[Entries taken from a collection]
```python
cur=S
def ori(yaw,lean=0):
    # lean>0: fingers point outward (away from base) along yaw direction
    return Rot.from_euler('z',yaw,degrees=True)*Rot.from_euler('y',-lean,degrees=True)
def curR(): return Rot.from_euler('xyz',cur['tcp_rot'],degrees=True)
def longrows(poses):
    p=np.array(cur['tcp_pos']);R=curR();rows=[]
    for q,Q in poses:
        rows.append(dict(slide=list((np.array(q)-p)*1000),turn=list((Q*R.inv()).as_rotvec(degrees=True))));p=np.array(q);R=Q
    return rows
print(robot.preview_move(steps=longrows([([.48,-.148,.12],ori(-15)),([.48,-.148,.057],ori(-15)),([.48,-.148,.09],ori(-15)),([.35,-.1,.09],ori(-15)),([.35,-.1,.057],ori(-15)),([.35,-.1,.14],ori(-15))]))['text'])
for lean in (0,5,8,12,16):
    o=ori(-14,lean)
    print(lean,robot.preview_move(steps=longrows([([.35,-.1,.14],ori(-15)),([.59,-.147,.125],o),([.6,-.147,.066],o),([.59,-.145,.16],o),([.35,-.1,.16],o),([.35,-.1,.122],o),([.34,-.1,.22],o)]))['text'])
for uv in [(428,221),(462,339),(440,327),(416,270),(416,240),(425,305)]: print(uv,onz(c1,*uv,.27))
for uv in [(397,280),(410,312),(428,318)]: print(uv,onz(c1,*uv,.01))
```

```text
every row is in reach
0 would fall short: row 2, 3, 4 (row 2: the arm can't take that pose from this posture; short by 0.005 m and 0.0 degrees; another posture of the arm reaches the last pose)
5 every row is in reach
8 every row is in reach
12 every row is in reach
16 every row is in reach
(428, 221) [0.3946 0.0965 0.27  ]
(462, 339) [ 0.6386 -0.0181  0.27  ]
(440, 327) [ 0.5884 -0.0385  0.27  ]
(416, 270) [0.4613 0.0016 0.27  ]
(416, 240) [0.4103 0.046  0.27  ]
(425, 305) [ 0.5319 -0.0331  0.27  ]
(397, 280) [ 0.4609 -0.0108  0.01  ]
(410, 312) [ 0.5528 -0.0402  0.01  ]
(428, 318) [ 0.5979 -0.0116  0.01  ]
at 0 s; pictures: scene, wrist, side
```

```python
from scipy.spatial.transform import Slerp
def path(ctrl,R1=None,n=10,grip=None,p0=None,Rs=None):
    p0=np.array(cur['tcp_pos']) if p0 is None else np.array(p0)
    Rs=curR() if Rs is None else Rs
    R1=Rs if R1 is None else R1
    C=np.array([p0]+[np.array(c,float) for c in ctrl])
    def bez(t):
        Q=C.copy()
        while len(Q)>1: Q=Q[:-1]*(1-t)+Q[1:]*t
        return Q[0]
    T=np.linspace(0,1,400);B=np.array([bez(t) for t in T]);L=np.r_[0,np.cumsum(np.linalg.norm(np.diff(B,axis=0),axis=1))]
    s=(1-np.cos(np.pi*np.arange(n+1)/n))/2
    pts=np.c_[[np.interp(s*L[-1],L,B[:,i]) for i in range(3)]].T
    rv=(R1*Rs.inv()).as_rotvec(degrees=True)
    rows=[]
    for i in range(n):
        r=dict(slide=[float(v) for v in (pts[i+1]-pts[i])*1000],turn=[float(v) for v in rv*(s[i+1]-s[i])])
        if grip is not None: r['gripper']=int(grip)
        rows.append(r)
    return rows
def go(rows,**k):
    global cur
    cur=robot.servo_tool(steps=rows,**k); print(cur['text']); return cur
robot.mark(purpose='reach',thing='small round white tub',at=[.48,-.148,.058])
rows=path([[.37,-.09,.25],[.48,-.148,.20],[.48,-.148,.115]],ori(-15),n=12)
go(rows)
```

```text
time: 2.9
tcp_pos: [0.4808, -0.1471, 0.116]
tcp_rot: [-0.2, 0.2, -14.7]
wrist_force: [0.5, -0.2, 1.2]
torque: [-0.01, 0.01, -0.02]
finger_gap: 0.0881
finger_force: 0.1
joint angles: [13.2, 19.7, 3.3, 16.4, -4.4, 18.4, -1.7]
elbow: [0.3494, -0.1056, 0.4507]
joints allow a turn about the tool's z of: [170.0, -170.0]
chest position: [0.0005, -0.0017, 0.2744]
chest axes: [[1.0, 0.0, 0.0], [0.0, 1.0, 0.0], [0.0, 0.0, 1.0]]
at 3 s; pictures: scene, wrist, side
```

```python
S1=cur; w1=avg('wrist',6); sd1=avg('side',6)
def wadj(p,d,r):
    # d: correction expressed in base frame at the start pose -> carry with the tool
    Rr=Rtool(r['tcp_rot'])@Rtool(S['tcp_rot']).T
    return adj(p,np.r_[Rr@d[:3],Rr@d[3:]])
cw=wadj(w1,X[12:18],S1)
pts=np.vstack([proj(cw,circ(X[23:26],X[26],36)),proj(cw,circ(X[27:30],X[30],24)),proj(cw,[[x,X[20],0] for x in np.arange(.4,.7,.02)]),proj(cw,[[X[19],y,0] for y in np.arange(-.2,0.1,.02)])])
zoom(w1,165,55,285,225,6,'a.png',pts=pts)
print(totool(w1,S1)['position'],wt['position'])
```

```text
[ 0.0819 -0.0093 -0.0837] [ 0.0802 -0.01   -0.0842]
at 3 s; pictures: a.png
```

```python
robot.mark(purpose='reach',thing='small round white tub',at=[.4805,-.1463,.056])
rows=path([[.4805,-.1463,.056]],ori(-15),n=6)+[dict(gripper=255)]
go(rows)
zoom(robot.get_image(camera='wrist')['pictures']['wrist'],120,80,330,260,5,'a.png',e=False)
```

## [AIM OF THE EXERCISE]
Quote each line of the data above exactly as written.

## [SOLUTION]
```python
cur=S
def ori(yaw,lean=0):
    # lean>0: fingers point outward (away from base) along yaw direction
    return Rot.from_euler('z',yaw,degrees=True)*Rot.from_euler('y',-lean,degrees=True)
def curR(): return Rot.from_euler('xyz',cur['tcp_rot'],degrees=True)
def longrows(poses):
    p=np.array(cur['tcp_pos']);R=curR();rows=[]
    for q,Q in poses:
        rows.append(dict(slide=list((np.array(q)-p)*1000),turn=list((Q*R.inv()).as_rotvec(degrees=True))));p=np.array(q);R=Q
    return rows
print(robot.preview_move(steps=longrows([([.48,-.148,.12],ori(-15)),([.48,-.148,.057],ori(-15)),([.48,-.148,.09],ori(-15)),([.35,-.1,.09],ori(-15)),([.35,-.1,.057],ori(-15)),([.35,-.1,.14],ori(-15))]))['text'])
for lean in (0,5,8,12,16):
    o=ori(-14,lean)
    print(lean,robot.preview_move(steps=longrows([([.35,-.1,.14],ori(-15)),([.59,-.147,.125],o),([.6,-.147,.066],o),([.59,-.145,.16],o),([.35,-.1,.16],o),([.35,-.1,.122],o),([.34,-.1,.22],o)]))['text'])
for uv in [(428,221),(462,339),(440,327),(416,270),(416,240),(425,305)]: print(uv,onz(c1,*uv,.27))
for uv in [(397,280),(410,312),(428,318)]: print(uv,onz(c1,*uv,.01))
```

```text
every row is in reach
0 would fall short: row 2, 3, 4 (row 2: the arm can't take that pose from this posture; short by 0.005 m and 0.0 degrees; another posture of the arm reaches the last pose)
5 every row is in reach
8 every row is in reach
12 every row is in reach
16 every row is in reach
(428, 221) [0.3946 0.0965 0.27  ]
(462, 339) [ 0.6386 -0.0181  0.27  ]
(440, 327) [ 0.5884 -0.0385  0.27  ]
(416, 270) [0.4613 0.0016 0.27  ]
(416, 240) [0.4103 0.046  0.27  ]
(425, 305) [ 0.5319 -0.0331  0.27  ]
(397, 280) [ 0.4609 -0.0108  0.01  ]
(410, 312) [ 0.5528 -0.0402  0.01  ]
(428, 318) [ 0.5979 -0.0116  0.01  ]
at 0 s; pictures: scene, wrist, side
```

```python
from scipy.spatial.transform import Slerp
def path(ctrl,R1=None,n=10,grip=None,p0=None,Rs=None):
    p0=np.array(cur['tcp_pos']) if p0 is None else np.array(p0)
    Rs=curR() if Rs is None else Rs
    R1=Rs if R1 is None else R1
    C=np.array([p0]+[np.array(c,float) for c in ctrl])
    def bez(t):
        Q=C.copy()
        while len(Q)>1: Q=Q[:-1]*(1-t)+Q[1:]*t
        return Q[0]
    T=np.linspace(0,1,400);B=np.array([bez(t) for t in T]);L=np.r_[0,np.cumsum(np.linalg.norm(np.diff(B,axis=0),axis=1))]
    s=(1-np.cos(np.pi*np.arange(n+1)/n))/2
    pts=np.c_[[np.interp(s*L[-1],L,B[:,i]) for i in range(3)]].T
    rv=(R1*Rs.inv()).as_rotvec(degrees=True)
    rows=[]
    for i in range(n):
        r=dict(slide=[float(v) for v in (pts[i+1]-pts[i])*1000],turn=[float(v) for v in rv*(s[i+1]-s[i])])
        if grip is not None: r['gripper']=int(grip)
        rows.append(r)
    return rows
def go(rows,**k):
    global cur
    cur=robot.servo_tool(steps=rows,**k); print(cur['text']); return cur
robot.mark(purpose='reach',thing='small round white tub',at=[.48,-.148,.058])
rows=path([[.37,-.09,.25],[.48,-.148,.20],[.48,-.148,.115]],ori(-15),n=12)
go(rows)
```

```text
time: 2.9
tcp_pos: [0.4808, -0.1471, 0.116]
tcp_rot: [-0.2, 0.2, -14.7]
wrist_force: [0.5, -0.2, 1.2]
torque: [-0.01, 0.01, -0.02]
finger_gap: 0.0881
finger_force: 0.1
joint angles: [13.2, 19.7, 3.3, 16.4, -4.4, 18.4, -1.7]
elbow: [0.3494, -0.1056, 0.4507]
joints allow a turn about the tool's z of: [170.0, -170.0]
chest position: [0.0005, -0.0017, 0.2744]
chest axes: [[1.0, 0.0, 0.0], [0.0, 1.0, 0.0], [0.0, 0.0, 1.0]]
at 3 s; pictures: scene, wrist, side
```

```python
S1=cur; w1=avg('wrist',6); sd1=avg('side',6)
def wadj(p,d,r):
    # d: correction expressed in base frame at the start pose -> carry with the tool
    Rr=Rtool(r['tcp_rot'])@Rtool(S['tcp_rot']).T
    return adj(p,np.r_[Rr@d[:3],Rr@d[3:]])
cw=wadj(w1,X[12:18],S1)
pts=np.vstack([proj(cw,circ(X[23:26],X[26],36)),proj(cw,circ(X[27:30],X[30],24)),proj(cw,[[x,X[20],0] for x in np.arange(.4,.7,.02)]),proj(cw,[[X[19],y,0] for y in np.arange(-.2,0.1,.02)])])
zoom(w1,165,55,285,225,6,'a.png',pts=pts)
print(totool(w1,S1)['position'],wt['position'])
```

```text
[ 0.0819 -0.0093 -0.0837] [ 0.0802 -0.01   -0.0842]
at 3 s; pictures: a.png
```

```python
robot.mark(purpose='reach',thing='small round white tub',at=[.4805,-.1463,.056])
rows=path([[.4805,-.1463,.056]],ori(-15),n=6)+[dict(gripper=255)]
go(rows)
zoom(robot.get_image(camera='wrist')['pictures']['wrist'],120,80,330,260,5,'a.png',e=False)
```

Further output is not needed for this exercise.